方徹走了。
那充斥在整個監獄的滔天殺氣,驟然間少了一大半。
所有犯人都松了一口氣。包括已經被點了名明天就要處決的死刑犯,也都一下子放了心。
能多活一天,總是好的。尤其這一天還沒有方屠震懾,就更幸福了。
寧可立即砍頭,也不愿意被方屠這么氣勢震懾著……
太恐怖了!
東南總部會議室。
趙山河安若星等二十來個頭頭腦腦,都在。
一個個談笑風生。
“嘖,不得不說,這位方屠上任之后,東湖洲的風氣,已經是日益見好。就是這手段……嘖嘖,不瞞你們說,我現在都有點麻麻的。”
說話都是主戰的戰壇一位堂主。
“我也是。”
眾人紛紛附和。
執法壇大壇主一張黑臉,身材瘦削,眼睛如同鷹隼一般。坐在安若星下手,道:“你們有點麻,倒是正常的。但是勞資也有點麻,那可就不大正常了……”
頓時哄堂大笑。
執法壇本來就是和方隊長一樣的工作,在方徹來之前,所有的這些事情都是執法壇來做的。
而大壇主向來被稱為‘黑面閻羅’,連其他幾位壇主都怕他。
想不到連執法壇主也能說出來這番話,頓時眾人就都樂了。
戰壇大壇主嘿嘿一笑道:“我說特么這幾天看著老陰這貨都眉清目秀的,非但不怎么可怕,反倒有點和藹可親了……原來是被方巡查比下去了。”
執法壇主陰過堂陰惻惻道:“我看你們一個個的是癢了,你們可要懂得,你們要是犯了啥事兒,內部的事情,可不是方隊長管,而是我管。咱們鎮守者的守護棒,你們看來是忘記了什么滋味了。”
頓時眾人都是一片求饒。
大家都是江湖人,一個個的大老粗;每一個都是尸山血海來回打滾的主兒;什么不拘小節乃是平常事。
所以經常犯有些不大不小的錯誤;而這些通通都歸執法壇管。
抓住了就是一頓收拾。
所以大家都非常犯怵。
安若星警告道:“這是方隊長第一次參加咱們這種會議,你們都一個個的正經些。別把人帶壞了。”
眾人大笑:“就方隊長的膽量,還能被我們嚇住?再說了,帶壞也是他帶壞我們吧?”
趙山河嚴肅的道:“肅靜!都一個個的像是什么樣子,都是位高權重了,湊在一起跟一幫街痞有啥兩樣?給新人看到了,還以為東南總部多么沒規矩!”
“都正經些!”
總長官一聲令下,大家都是臉色嚴肅起來。
便在這時候,突然間一股陰冷的氣息,從外面忽的一聲刮過來。
一股滔天殺氣,如同會移動一般,向著會議室直直而來!
“方屠來了!”
陰過堂抽一口冷氣:“你們感覺一下這殺氣……特么,鬼見了都靠邊啊!這特么,這是殺了多少人啊,這殺氣凝聚的……這小子不會是還沒學會怎么聚攏殺氣吧?”
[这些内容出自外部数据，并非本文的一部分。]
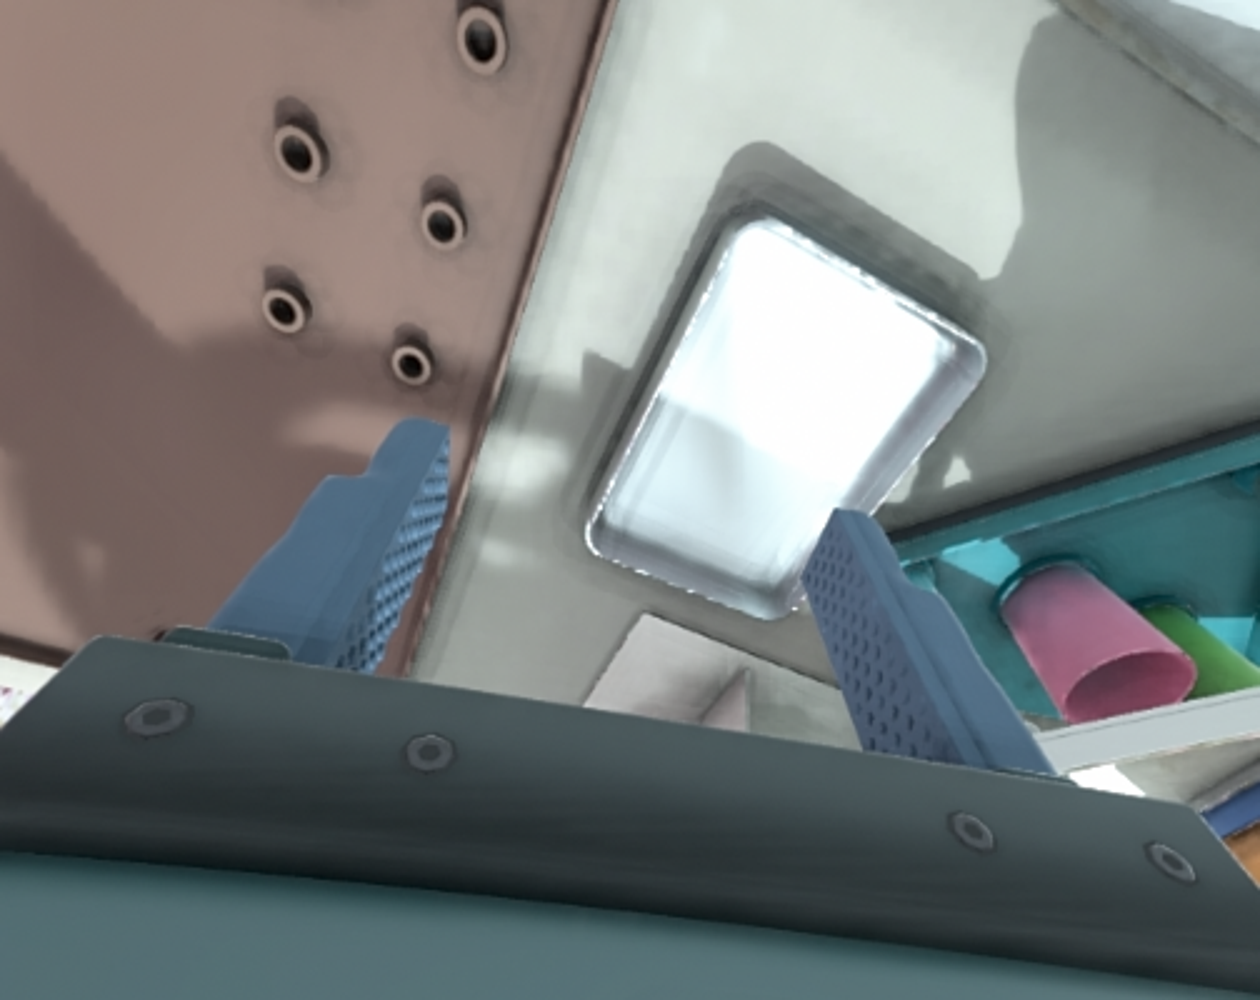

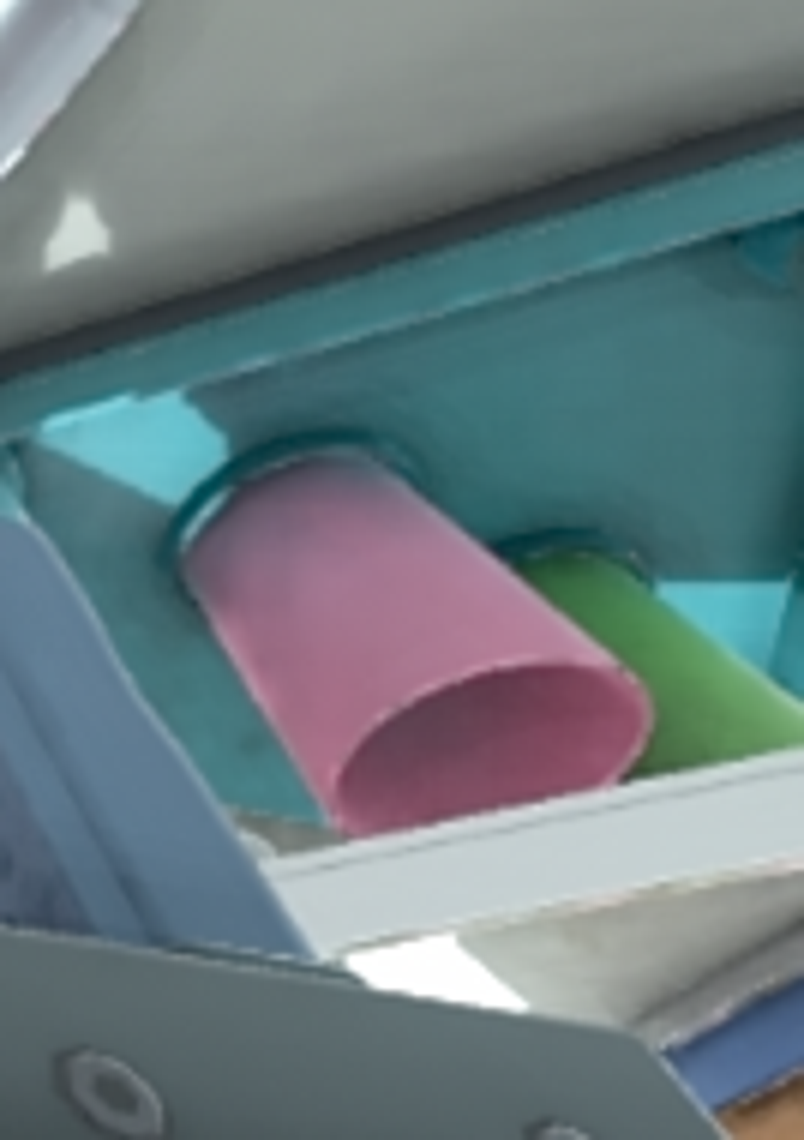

趙山河翻個白眼:“他學東西比你用幻想都快……什么沒學會,這家伙是純屬故意的。留著殺氣欺負人呢……他跟他老婆在一起的時候,一點殺氣都沒有。收放自如的。”
大家頓時驚詫:“這么牛逼!?”
說話間,只聽見威嚴沉重的腳步聲。
咚咚咚……
那是方隊長的大皮靴!
刻意的踩出來充滿了壓抑的腳步聲,而那股殺氣,更是如同澎湃巨浪一般,一波一波的沖擊而來。
狂濤駭浪一般。
原本大家對方徹的殺氣還在調笑,畢竟都是尸山血海中殺出來的人物。
對一般年輕人的殺氣,也就是調笑幾句,不怎么看在眼里。
之前雖然吹捧,大多數是開玩笑的。
但是隨著方徹越走越近,殺氣簡直如同擰成實質一般的壓過來。
不由相顧駭然。
之前還能笑,按現在,已經超出了大家可以笑的范疇。
一個個都是收起了那種‘看后輩’的心態。
臉色神情,都是真正的凝重起來。不管年輕與否,但是人家這種尸山血海的可怕氣息,就值得尊重!
趙山河見狀,嘆口氣。
本來還指望這幫老貨給方徹個下馬威呢,結果特么方徹人還沒到,這幫老貨居然就有了萎的趨勢。
趙山河一召集開會,方徹就立即意識到了。
這老逼登肯定是想要讓老子干活。
但是開會的話,肯定是召集了一大幫人要壓我,這個下馬威,肯定有。